Три первых препятствия из живой изгороди казались Павлу легкими, и расстояния между ними были достаточными. Так же и два наполненных водою рва. Препятствия были не выше, чем у Энгельсгофена в Темишваре.
Однако «Стена» угрожающе вздыбилась.
А «Могила» в конце была такой высокой, что казалось невероятным, что лошадь в состоянии ее перескочить.
Но Павел брал и такие барьеры.
Когда он сел на лошадь, офицеры почувствовали, что назревает что-то серьезное.
Шевич позаботился оповестить всех, что готовится комедия: Павел будет брать на этой кобыле седьмое препятствие. «Могилу»!
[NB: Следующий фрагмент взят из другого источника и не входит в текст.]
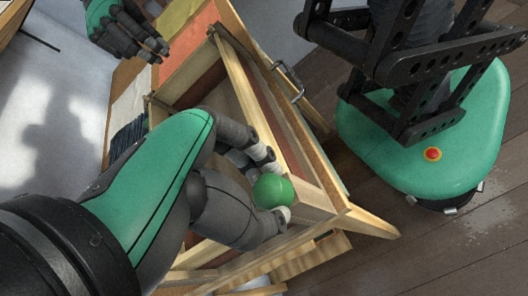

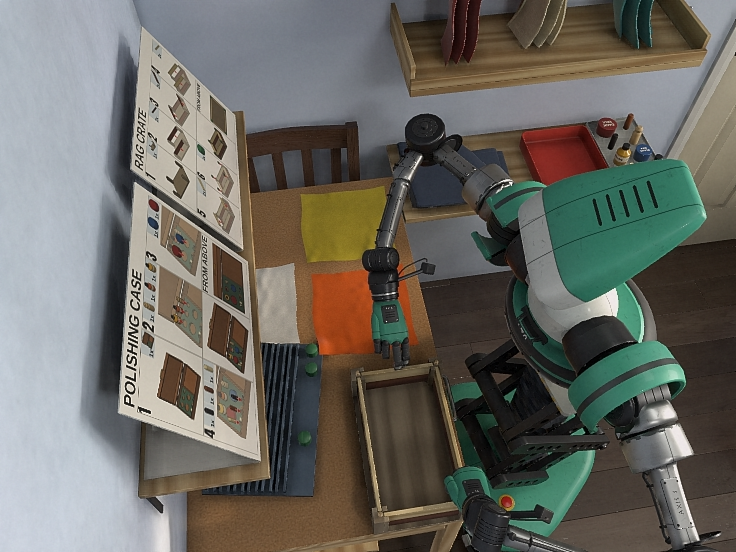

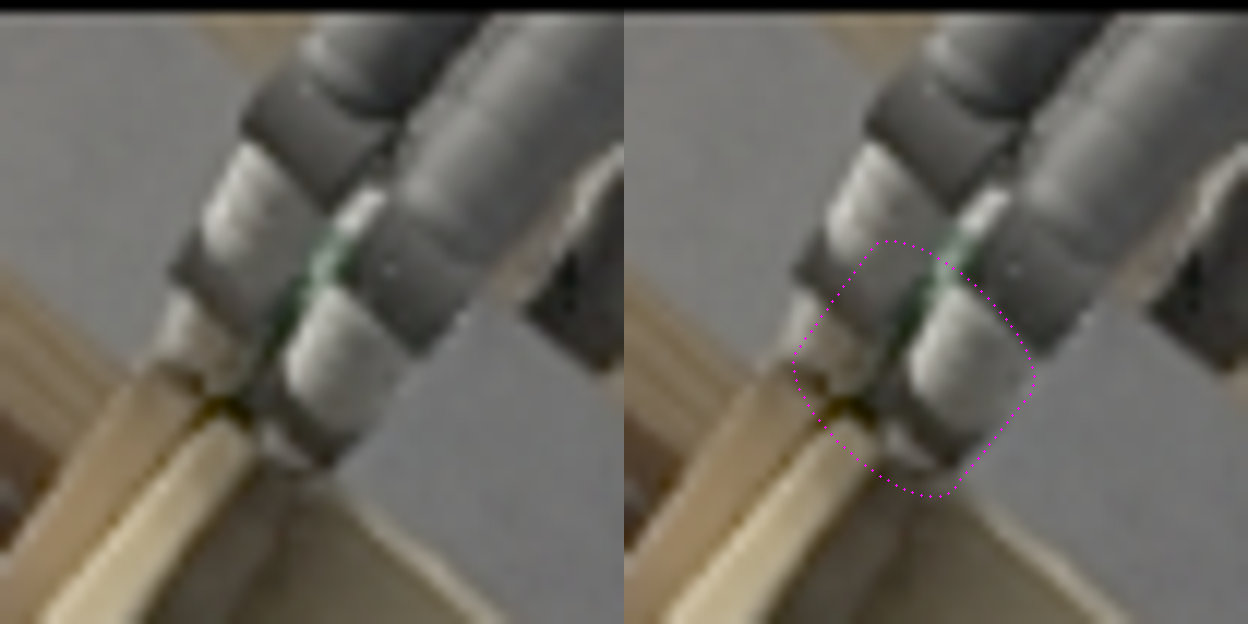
Оба генерала встали в своих ложах. Виткович был обеспокоен. Костюрин уверял, что кобыла не возьмет, не сможет взять это препятствие.
А Исакович, сев в седло, словно застыл. Он больше ни о чем не спрашивал, ни на кого не смотрел.
Как всегда, он остро чувствовал свое одиночество.
Он вспомнил, что жеребец, начав скачку, весь дрожал, словно страдал трясучкой. А кобыла переходила в галоп спокойно. Вспомнил, что обе лошади взяли первые четыре препятствия с легкостью. Что пятое жеребец взял нервно, высоко подкинув наездника, а кобыла внезапно понеслась вскачь, низко опустив голову. И барьер взяла неохотно, с трудом.
Когда лошади поскакали на шестое препятствие, жеребец, как вспоминал Павел, был напуган ударами плети, а кобыла вильнула в сторону так, что всадник очутился чуть ли у нее не на голове.
Павел думал и о том, что в дороге он отяжелел.
Что на нем не легкие гусарские сапоги, а высокие немецкие ботфорты. Он вдыхал запах песка и лошади, вспоминал, как она фыркнула, когда он к ней подошел, как они посмотрели друг другу прямо в глаза, и улыбнулся.
Он собственноручно вытер вспотевшее животное, а удила надевал с удивительной нежностью, будто ласкал лицо любимой женщины.
Лиса пошла под ним спокойно, весело, словно играя. А он гладил ее и приговаривал:
— Лиса, Лиса!
Подбирая поводья, Павел посмотрел на офицеров в амфитеатре, на постаревшего Витковича, на Костюрина, который ему что-то кричал, на трех своих братьев, которые замешались в толпе, словно хотели спрятаться.
Кобыла спокойно перешла в галоп.
Было уже поздно раздумывать о том, что произошло у него в Вене с Евдокией и что его ждет в Киеве. Это была не та Россия, которую он надеялся увидеть, это был огромный Гарсули, который оборачивался то Шевичем, то Костюриным, то Трифуном, неизменным оставался лишь его страшный и мрачный взгляд.
Вдруг ему вспомнилось, как подыхал вороной жеребец Юпитер.
Павел снова перешел на шаг и нежно стал приговаривать кобыле на родном языке, как приговаривал во сне покойной Катинке.
Кобыла слушала, пряла ушами и, казалось, все понимала.
Потом он погнал ее на первый круг.
Лиса помчалась, как вихрь, весело, совсем по-другому, чем прежде, когда он на нее смотрел, и Павел ощутил в ее мягком покачивании желание нести человека и слушаться его. На каждое его едва уловимое сжатие колен она отвечала охотно, быстро, как женщина на поцелуй.